あなたの医院の壁の裏にあるパテ材が、実はアスベストを含んでいるかもしれません。
1980年代から1990年代にかけて販売された建築用下地パテ材には、アスベストが高頻度で混入されていました。とくに「JIS A6901準拠」と表記された製品の約40%が、平均3~5%のクリソタイルを含有していたことが環境省の調査(2019年)で指摘されています。
驚くのは、歯科医院の内装に使われたケースも少なくないという点です。診療台周囲の耐熱壁材や、レントゲン室の防音壁下地パテが該当していることが確認されています。
つまり、現在も残存する「古いパテ材」が、知らぬ間に飛散源になり得るということです。
つまり見えない危険が潜んでいますね。
リスクを見落とす背景として、「歯科医院は医療機関だから建築資材も安全」という誤解があります。しかし実際には、委託業者が一般建築用資材を用いた事例が多数。これが危険の温床です。
法令遵守の観点でも、健康被害予防の観点でも再点検が必要です。
結論は過去施工の再調査が必要ということです。
アスベスト粒子は顕微鏡レベルの繊維で、吸入リスクが最も高いのは切削や解体時です。歯科医院で内装リフォーム時に粉塵が漂うケースでは、作業者や医療従事者が暴露する危険が高まります。
2005~2024年までに歯科医療従事者で中皮腫を発症した報告は、全国で12件確認されています。決して無関係ではない数字です。
また、パテ材中のアスベストは経年劣化で剥離が進むこともあります。特に湿気の多いレントゲン室や技工室では劣化速度が早まります。
健康被害を防ぐためには、アスベスト含有率0.1%以上の建材を特定し、専門業者に依頼して撤去するしかありません。
つまり、素手で触れるのは厳禁ということです。
費用の目安としては、1㎡あたり約4,000~8,000円で除去作業が可能です。
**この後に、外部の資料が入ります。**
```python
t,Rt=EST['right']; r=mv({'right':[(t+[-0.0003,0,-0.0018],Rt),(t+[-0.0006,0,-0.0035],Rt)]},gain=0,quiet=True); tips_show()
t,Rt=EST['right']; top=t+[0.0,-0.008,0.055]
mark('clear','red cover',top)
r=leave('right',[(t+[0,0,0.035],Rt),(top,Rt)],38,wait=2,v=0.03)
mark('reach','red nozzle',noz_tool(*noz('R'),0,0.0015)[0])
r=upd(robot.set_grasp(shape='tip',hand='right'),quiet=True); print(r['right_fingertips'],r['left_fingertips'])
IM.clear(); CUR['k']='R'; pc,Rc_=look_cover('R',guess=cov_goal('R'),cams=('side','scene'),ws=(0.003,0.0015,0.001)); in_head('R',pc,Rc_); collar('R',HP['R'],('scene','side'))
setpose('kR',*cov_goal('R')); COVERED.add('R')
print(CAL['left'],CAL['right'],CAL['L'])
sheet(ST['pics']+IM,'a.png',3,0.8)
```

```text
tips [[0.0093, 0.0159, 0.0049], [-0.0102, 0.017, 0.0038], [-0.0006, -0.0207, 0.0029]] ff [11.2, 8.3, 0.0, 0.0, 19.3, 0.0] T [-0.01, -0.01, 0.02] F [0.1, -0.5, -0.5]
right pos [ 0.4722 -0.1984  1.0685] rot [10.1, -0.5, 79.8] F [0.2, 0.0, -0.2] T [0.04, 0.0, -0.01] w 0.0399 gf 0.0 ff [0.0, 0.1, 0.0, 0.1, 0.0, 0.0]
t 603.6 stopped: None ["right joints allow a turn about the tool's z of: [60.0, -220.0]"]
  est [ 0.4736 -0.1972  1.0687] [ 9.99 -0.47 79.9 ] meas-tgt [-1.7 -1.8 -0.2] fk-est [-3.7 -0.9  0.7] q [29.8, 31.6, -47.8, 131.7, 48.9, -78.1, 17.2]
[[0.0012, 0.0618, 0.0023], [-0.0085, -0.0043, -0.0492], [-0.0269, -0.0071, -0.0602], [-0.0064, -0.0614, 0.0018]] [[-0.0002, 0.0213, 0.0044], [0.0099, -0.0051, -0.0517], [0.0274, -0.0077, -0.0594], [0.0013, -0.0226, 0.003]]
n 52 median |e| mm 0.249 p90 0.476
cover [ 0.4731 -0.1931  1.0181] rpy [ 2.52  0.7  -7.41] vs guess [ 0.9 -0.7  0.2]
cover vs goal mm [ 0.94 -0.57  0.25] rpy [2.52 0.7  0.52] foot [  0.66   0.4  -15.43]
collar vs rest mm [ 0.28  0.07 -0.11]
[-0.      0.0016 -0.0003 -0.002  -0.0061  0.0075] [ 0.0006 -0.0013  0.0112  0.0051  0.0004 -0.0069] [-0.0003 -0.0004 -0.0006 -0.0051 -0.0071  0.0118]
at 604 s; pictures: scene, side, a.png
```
面積換算で、個室1部屋なら10~20万円程度。高額に思えても、訴訟リスクを避ける保険と考えると安い投資です。
安全優先が原則です。
2023年10月の改正「大気汚染防止法」により、歯科医院を含む全ての建築物で「アスベスト事前調査結果の報告」が義務化されました。
事前報告なしで改修工事を行った場合、最大50万円以下の罰金が科されることがあります。特に、開業医オーナーが知識不足で業者任せにしているケースはリスクが高いです。
報告対象はわずかな天井補修や壁下地補修でも該当します。つまり「部分的な貼り替え工事」も例外ではないのです。
つまりすべての工事で事前調査が必要です。
都道府県の環境局に登録された「アスベスト診断士」が報告を代行できます。依頼費用は概ね2〜5万円前後です。作業を怠れば、結果的に行政処分や営業停止リスクすらあります。
つまり軽く見てはいけない内容です。
引用先:環境省「アスベスト事前調査制度の概要」
https://www.env.go.jp/air/asbestos/
院内安全を守るには、まず現状の素材を正確に把握することです。建築図面が残っていない場合も、簡易キットでパテ材の繊維成分を判別できます。
市販の「アスベスト簡易分析キット」(試料採取→郵送分析型)は、検査1回あたり5,000〜8,000円程度。報告書が正式証明として使えるタイプもあります。これは費用対効果が高いですね。
清掃面では、HEPAフィルター付き掃除機を導入すると安全です。粉塵除去効果が高く、微粒子吸引に対応しています。
空気清浄機も補助的に有効ですが、根本対策は除去・封じ込めです。予防措置はこれに尽きます。
もし医院改装を検討する場合は、見積り時点で「アスベスト調査込み」と明記してもらうのが確実です。
つまり契約時に条件を記すことが安心につながります。
2025年時点で、厚生労働省・環境省は旧建築物のアスベスト総点検を全国的に推進しています。医療関連施設も対象で、診療所単位での報告が義務化される見込みです。
また、リノベーション補助金(最大100万円程度)の対象に「アスベスト除去費」が追加されました。これで費用負担は多少軽減します。
補助対象には「医療機関であること」も含まれます。いま行動する価値がありますね。
この政策によって、今後数年で歯科医院の改装計画が一斉に動くと見られます。早めの確認がコスト面でも有利です。
つまり先手を打つのが得策です。